Grandpa went on to take care of his soldier friend Virgil’s wife after he died in the Battle of the Bulge in December 1944, as they were both from the same city and had been friends for some time and both lost someone they cared about. My grandfather consoled her before they went on to eventually get married and live a long, happy life together right up until she took her last breath in the late 1980’s. They brought two souls into the world after their marriage; my mom and her brother. Margie’s death hurt Grandpa more than any war or bullet could. I remember him very sad a lot when I was a child after her passing but somehow he managed to pull through and lived another 15+ years without her. After lung cancer took her life, he quit the smokes cold-turkey and never touched them again, which no doubt increased his lifespan!

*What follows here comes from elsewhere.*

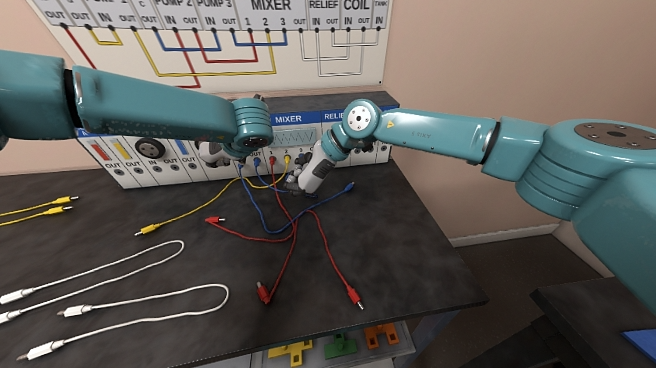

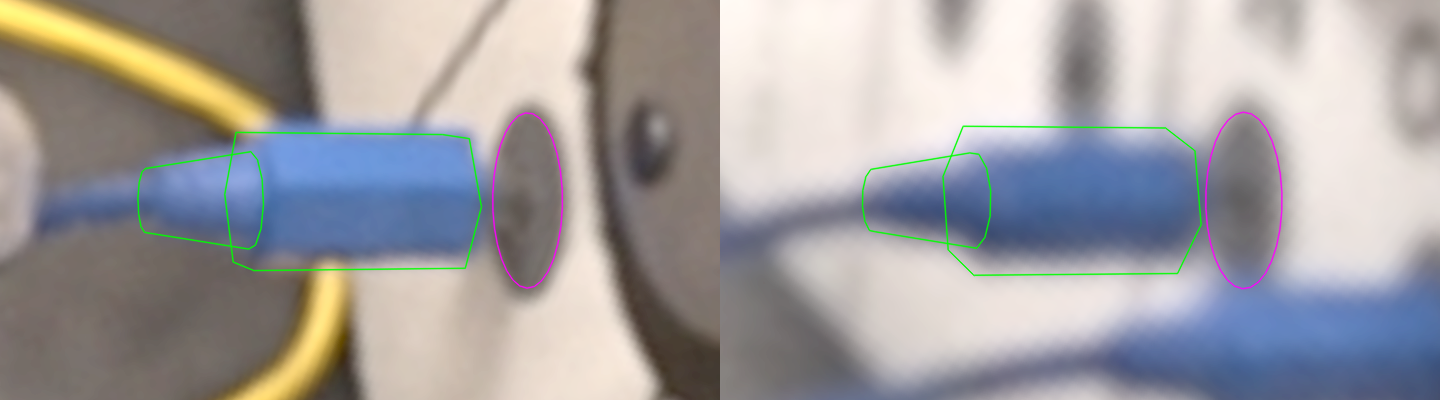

What happened on that battlefield was divine in my opinion. Jesus didn’t say; “… you’re COMING home.” That might imply he was about to die and go to Heaven and anyone probably would have stood up and gone out shooting in the blaze of glory! No, he said GOING and He meant it to mean he was going to live through that war, and he did, and the rest is history.

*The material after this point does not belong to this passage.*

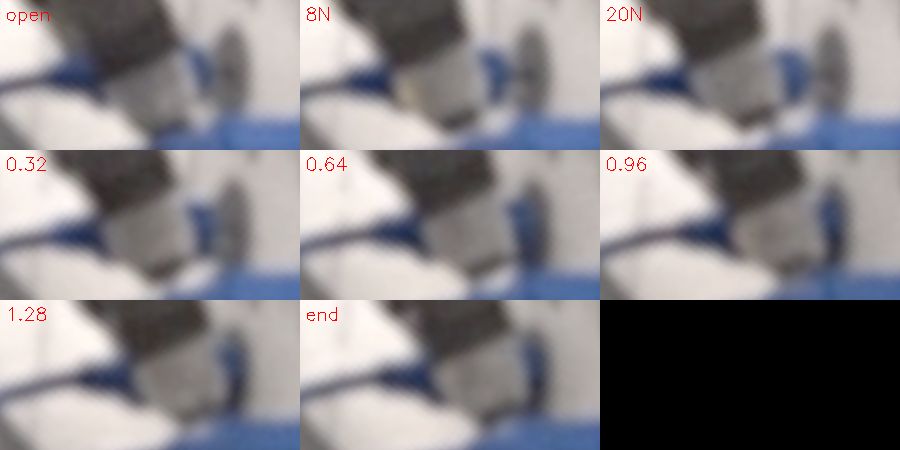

God is real my friends, and he will help you through your wars and trials too, even when the enemy’s bullets are flying past you from every direction, threatening your very life. Never lose sight of that, even when it feels hopeless and you’re hiding down in your own foxhole in a moment of weakness or fear. Whatever your war is, whatever battle, whether physical, mental or spiritual, remember one of the first passages my mother made me memorize at an early age; “I can do all things through Christ which strengthens me.” -Philippians 4:13.

Thanks for reading, I hope you enjoyed my personal family story.